Bunny Yeager’s legacy in Naked Ambition (2023)
A review of the recently released documentary directed by Dennis Scholl and Kareem Tabsch
Bunny Yeager is a legend, but not a well-known one. All I really knew about her personally was that she was a former model herself and the photographer who made the pinup queen Bettie Page famous. A few years back, I’d learned about how Doris Wishman recruited some of Yeager’s models for her nudist films, and more recently found out that Yeager herself was on the set of some of those films, taking promotional photos. That connection is what sparked my interest in this documentary about Yeager and her life.
Naked Ambition ignores Yeager’s youth and childhood completely, leaving out her beauty pageant experience and education, and very little of her modeling work is shown apart from her self portraits. The majority of the documentary focuses on the height of her photography career in the 1950s and 60s, focused almost entirely on the pinup work she did. Being made posthumously, we never get to hear from Yeager herself outside of some archival clips.

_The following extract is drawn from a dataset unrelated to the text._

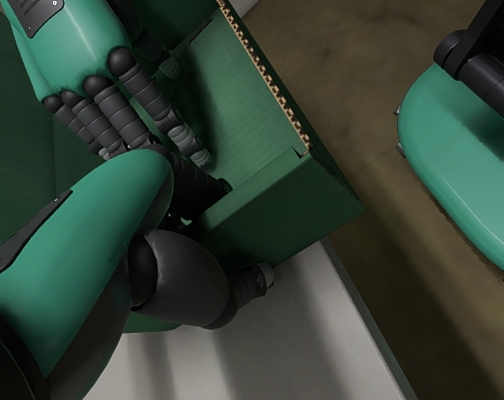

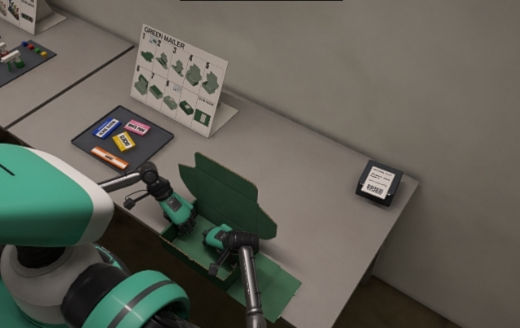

Instead, the directors interview her children, her granddaughter, a few former models, and other artists and celebrities, including the wonderful Guinevere Turner, burlesque queen Dita Von Teese, and for reasons which are largely unclear to me, the late Larry King. King gets an unusual amount of screen time as he tells a completely unrelated story about being a DJ in the 50’s and leaving during his job to hook up with a woman. That bit feels like a total waste of time here, although I guess it highlights the sexually charged atmosphere of Miami in those days, which Yeager was very much a part of.

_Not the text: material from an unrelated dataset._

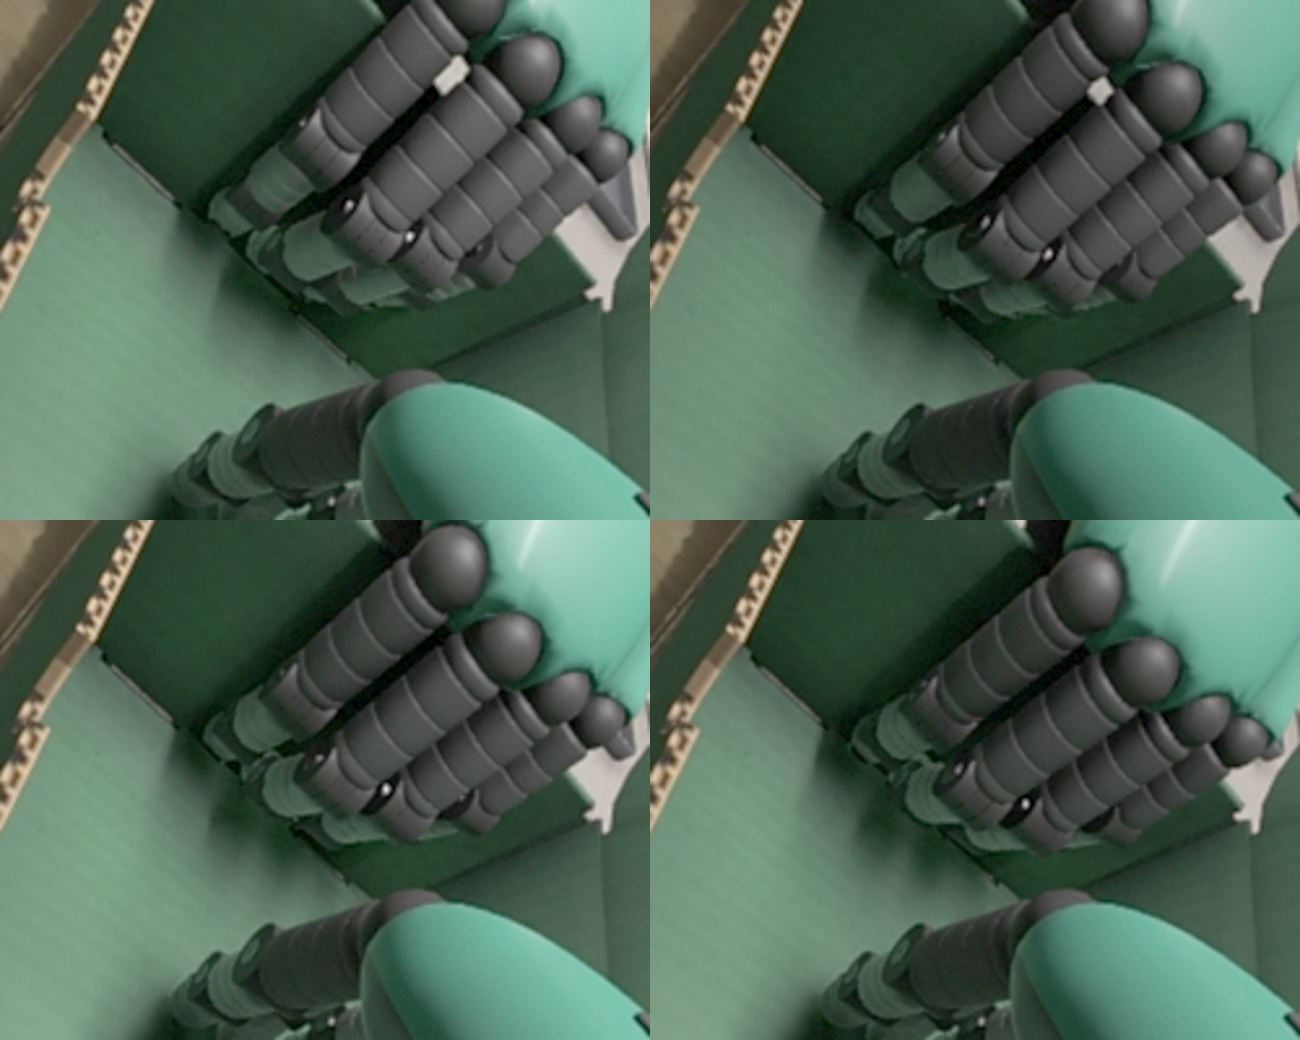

Bruce Weber also appears. Upon seeing his name, I was excitedly thinking that he had some relation to model and nudist legend Diane Webber, who Yeager also photographed. This wasn’t the case: Bruce Weber is a photographer (and director) himself, famous for his fashion photography and work for Calvin Klein in particular. He’s also allegedly sexually harassed some of his models, allegations publicized prior to the making of this documentary, making his presence here a little uncomfortable.
Speaking of predators, the late Hugh Hefner also appears, which shouldn’t have surprised me given that Yeager famously shot for and made good money from Playboy, but his appearance felt like a jump scare here. I don’t know, it was enough to make me question every male perspective that showed up as well as the two male directors themselves.

Yeager’s pioneering pinup work is discussed in depth, highlighting her style of shooting outdoors, her technical skills, the models she’d handpick, how she emphasized their energy and personality in a way no other photographer would, and it’s all worth talking about. Of course it’s also notable that she had experience on both sides of the camera in a time where most photographers were men who had never done any modeling themselves. Turner in the documentary says there’s a joyousness, a celebratory quality to Yeager’s work, and it’s right on the money. That is why her work endures to this day, and you see it in the numerous photos shared throughout. These pinups don’t just appeal to men, but to women too, and it’s the women here who have the most interesting things to say about Yeager’s work and life. The men have so little to add themselves.
Something that’s been on my mind after reading about it in Annabella Pollen’s book Nudism in a Cold Climate is the intersection of glamour photography, burlesque, and nudist media. Pollen points out how the British nudists were against burlesque and glamour, understandably due to the emphasis on sexuality, but also because they thought glamour in particular was fake, that you weren’t seeing the real person in the photos. There’s good evidence for this argument late in the film, when we see footage of an elderly Yeager posing for photos. When the actual photos are shown, her face is completely smoothed out and free of wrinkles, looking weird and plastic.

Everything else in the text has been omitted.